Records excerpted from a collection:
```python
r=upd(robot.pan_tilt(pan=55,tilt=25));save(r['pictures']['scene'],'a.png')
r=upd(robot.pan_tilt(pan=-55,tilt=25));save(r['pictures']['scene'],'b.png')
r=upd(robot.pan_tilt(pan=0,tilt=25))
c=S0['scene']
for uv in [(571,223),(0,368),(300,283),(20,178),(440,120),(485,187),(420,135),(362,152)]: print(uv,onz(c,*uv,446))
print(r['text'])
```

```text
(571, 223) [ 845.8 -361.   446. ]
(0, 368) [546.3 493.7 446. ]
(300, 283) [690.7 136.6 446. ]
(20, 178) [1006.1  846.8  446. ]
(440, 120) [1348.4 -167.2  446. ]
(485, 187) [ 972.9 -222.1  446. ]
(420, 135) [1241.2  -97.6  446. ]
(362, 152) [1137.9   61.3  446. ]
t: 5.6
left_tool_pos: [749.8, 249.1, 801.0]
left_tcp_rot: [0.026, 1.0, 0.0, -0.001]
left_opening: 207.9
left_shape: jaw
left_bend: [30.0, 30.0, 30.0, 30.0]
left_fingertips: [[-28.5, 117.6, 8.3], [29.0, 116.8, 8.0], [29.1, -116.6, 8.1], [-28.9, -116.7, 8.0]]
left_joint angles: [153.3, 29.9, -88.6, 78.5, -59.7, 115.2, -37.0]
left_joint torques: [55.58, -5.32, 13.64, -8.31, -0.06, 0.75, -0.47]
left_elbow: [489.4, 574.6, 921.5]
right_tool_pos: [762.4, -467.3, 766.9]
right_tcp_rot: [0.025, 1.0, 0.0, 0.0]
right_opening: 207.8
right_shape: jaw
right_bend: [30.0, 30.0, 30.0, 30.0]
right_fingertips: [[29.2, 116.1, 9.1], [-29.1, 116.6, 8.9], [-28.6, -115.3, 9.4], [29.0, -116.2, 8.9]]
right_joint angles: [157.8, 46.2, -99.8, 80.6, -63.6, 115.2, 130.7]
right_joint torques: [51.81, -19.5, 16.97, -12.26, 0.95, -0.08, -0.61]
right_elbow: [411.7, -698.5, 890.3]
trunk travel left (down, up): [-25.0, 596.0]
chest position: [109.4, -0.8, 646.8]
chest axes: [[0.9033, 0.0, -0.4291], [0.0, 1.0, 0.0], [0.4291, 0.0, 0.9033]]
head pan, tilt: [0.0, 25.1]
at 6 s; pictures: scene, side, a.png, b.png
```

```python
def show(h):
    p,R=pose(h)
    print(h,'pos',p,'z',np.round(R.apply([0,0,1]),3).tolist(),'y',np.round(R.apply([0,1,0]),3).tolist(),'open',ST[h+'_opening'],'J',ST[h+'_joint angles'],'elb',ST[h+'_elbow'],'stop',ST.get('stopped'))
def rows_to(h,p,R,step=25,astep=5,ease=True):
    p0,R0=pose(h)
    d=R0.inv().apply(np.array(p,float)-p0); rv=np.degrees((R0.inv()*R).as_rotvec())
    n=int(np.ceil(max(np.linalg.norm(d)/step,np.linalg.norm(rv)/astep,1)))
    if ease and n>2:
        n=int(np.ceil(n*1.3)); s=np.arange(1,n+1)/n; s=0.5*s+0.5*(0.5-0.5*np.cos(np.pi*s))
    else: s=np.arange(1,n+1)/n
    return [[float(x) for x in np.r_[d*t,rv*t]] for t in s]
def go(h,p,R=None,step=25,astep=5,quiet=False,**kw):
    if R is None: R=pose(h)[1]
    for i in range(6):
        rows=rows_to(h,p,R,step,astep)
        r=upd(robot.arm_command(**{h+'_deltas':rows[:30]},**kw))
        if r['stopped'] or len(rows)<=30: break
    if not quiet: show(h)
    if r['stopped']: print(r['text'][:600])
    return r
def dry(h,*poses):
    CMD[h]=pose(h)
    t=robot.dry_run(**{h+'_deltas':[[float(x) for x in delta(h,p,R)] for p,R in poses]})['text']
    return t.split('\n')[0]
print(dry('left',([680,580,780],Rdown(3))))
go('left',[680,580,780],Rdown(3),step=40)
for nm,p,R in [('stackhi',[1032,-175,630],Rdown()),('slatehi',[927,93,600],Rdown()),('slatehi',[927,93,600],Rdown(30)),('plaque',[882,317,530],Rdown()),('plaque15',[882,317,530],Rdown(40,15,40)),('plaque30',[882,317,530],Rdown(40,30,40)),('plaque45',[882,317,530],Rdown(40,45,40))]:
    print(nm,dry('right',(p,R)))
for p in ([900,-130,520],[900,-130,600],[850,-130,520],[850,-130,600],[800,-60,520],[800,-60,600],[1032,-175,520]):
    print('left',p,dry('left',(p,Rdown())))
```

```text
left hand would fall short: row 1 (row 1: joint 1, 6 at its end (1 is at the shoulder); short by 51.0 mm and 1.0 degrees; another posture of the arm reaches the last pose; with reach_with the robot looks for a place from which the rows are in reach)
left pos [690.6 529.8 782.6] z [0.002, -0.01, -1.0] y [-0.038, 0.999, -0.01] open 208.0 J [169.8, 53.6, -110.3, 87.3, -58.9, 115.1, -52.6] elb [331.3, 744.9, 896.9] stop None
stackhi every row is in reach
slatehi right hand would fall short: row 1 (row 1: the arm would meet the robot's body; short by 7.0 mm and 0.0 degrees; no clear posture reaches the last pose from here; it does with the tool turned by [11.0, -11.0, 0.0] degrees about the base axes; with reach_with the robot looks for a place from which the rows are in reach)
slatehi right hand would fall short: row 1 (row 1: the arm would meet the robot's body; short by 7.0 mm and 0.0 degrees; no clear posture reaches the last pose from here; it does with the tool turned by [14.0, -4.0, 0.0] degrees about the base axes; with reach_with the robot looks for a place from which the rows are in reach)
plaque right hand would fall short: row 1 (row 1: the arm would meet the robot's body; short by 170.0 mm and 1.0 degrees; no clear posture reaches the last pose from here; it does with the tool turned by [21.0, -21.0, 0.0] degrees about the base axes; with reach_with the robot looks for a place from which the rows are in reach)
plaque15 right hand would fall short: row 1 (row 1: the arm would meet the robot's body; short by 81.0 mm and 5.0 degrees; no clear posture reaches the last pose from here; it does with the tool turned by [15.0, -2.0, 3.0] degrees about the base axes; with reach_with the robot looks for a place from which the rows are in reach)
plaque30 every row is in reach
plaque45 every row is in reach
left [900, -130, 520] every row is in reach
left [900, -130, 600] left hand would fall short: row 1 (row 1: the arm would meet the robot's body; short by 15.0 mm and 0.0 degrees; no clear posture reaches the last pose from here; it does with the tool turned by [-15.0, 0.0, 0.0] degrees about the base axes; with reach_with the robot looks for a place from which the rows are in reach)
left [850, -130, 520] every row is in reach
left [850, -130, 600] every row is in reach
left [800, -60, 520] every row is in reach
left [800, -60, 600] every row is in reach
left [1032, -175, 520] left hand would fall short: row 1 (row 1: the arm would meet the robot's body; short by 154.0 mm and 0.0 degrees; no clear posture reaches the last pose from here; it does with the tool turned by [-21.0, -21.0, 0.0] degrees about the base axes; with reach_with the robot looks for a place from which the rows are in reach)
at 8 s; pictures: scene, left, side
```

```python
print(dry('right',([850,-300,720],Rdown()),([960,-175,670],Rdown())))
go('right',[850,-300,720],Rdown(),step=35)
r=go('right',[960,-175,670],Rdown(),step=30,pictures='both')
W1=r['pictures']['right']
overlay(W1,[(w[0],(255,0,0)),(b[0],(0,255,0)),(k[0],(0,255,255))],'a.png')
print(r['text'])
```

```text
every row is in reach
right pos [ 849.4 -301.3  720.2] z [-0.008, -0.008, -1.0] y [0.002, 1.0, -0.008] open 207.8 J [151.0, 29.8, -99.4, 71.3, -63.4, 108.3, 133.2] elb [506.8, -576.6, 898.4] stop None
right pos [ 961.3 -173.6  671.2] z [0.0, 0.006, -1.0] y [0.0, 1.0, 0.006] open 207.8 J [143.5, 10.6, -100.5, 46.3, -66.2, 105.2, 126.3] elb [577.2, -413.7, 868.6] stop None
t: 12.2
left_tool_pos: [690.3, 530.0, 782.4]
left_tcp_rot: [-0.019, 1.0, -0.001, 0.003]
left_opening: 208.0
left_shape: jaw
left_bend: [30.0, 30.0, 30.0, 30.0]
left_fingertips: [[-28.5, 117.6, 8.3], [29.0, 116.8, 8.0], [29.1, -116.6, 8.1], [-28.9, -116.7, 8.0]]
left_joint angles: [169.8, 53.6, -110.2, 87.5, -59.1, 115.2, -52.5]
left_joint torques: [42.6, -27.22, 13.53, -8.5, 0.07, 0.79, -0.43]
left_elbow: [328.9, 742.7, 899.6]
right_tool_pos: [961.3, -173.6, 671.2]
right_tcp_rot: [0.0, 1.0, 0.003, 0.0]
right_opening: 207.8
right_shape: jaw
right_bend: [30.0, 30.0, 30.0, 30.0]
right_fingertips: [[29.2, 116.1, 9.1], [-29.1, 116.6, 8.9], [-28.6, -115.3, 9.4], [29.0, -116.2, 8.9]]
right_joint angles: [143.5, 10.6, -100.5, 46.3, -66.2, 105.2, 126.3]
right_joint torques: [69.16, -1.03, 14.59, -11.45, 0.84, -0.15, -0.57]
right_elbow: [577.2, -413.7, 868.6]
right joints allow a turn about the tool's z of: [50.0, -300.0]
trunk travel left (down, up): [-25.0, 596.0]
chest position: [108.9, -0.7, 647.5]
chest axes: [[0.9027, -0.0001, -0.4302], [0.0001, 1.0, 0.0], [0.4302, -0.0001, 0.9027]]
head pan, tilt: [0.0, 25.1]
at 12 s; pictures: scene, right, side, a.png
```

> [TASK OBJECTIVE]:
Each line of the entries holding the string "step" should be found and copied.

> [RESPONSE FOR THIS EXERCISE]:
def rows_to(h,p,R,step=25,astep=5,ease=True):
    n=int(np.ceil(max(np.linalg.norm(d)/step,np.linalg.norm(rv)/astep,1)))
def go(h,p,R=None,step=25,astep=5,quiet=False,**kw):
        rows=rows_to(h,p,R,step,astep)
go('left',[680,580,780],Rdown(3),step=40)
go('right',[850,-300,720],Rdown(),step=35)
r=go('right',[960,-175,670],Rdown(),step=30,pictures='both')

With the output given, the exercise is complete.